Martin Beer is a Principal Lecturer in the Department of Computing and the Communications and
Computing Research Centre of Sheffield Hallam University. His research interests include the use of
agents to assist learners in collaborative online learning environments and in the management of care
for the elderly and others, such as autism sufferers, developing improved multilingual support within
relational database systems, improved design techniques for mobile applications and the development of
personalisation services within recommender systems for local government and other public services.
He has organised workshops considering the educational issues of multi-agent systems at AAMAS at
Budapest in 2009 and AAMAS at Toronto in 2010. He is one of the organisers of a similar workshop
at AAMAS at Taipai in 2011. He is a Chartered Engineer, Chartered Scientist and Fellow of the British
Computer Society.
Maria Fasli is a Senior Lecturer in the School of Computer Science and Electronic Engineering at the
University of Essex.

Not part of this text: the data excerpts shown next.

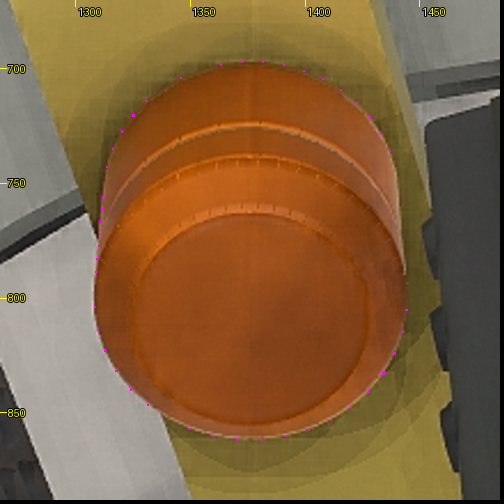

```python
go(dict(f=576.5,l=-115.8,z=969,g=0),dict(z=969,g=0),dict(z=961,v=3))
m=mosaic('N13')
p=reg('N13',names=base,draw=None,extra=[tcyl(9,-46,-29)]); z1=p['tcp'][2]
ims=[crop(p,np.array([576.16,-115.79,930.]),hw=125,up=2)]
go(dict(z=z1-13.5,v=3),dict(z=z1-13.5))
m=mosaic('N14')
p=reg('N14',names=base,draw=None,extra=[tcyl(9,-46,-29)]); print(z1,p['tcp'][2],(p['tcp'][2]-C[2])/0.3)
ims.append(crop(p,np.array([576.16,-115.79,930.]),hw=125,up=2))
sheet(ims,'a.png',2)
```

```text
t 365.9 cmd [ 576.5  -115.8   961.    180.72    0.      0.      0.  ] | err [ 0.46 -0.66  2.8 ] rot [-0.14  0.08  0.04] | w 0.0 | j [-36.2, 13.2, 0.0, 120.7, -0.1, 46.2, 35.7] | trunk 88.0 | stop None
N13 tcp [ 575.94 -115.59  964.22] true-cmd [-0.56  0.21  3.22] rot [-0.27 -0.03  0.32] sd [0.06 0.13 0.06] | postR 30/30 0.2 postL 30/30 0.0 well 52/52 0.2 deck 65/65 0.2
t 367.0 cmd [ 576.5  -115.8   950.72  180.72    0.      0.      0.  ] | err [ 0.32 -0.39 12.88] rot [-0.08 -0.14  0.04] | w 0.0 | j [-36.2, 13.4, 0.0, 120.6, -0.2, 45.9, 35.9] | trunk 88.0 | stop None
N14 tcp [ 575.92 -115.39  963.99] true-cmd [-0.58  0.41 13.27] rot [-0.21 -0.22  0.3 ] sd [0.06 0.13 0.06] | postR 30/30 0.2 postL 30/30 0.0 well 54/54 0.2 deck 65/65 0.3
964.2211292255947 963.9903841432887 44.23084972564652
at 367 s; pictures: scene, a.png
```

She obtained her Ph.D. in Computer Science in 2000. Her current research interests
lie in agents and their theoretical foundations and practical applications such as electronic markets, web
service discovery and composition, web search and dynamic user profiles. She has published papers on
logics for reasoning agents, formal models of multi-agent systems, trading agents and platforms, trust,
and web search assistants. She is the author of “Agent Technology for E-commerce” (John Wiley and
Sons, 2007). Her interests extend to technology-enhanced learning and she was also awarded a National
Teaching Fellowship for her innovative approaches to learning and teaching.
Debbie Richards is currently an Associate Professor in the Computing Department at Macquarie
University in Sydney, Australia. She has been interested in expertise and knowledge from a theoretical
and practical point of view since the early 80s. This was initially inspired by her work in the ICT industry
with experts and explored further in her Masters and PhD theses, following completion of a Bachelor
of Business. Virtual worlds provide much potential for educating and training people using safe environments with greater ecological validity than a laboratory or classroom setting. Agent-based systems
provide the intelligence needed to achieve this experience. Currently she is working, with Meredith,
on developing a Multi-User Virtual Environment for science inquiry in Australian secondary schools.
Our key challenge is creating intelligent animals and avatars to allow students to observe and interact
with advanced behaviours such as predator-prey and flocking. The world is being built using Unity3D,
chosen as a result of the study conducted by Arda.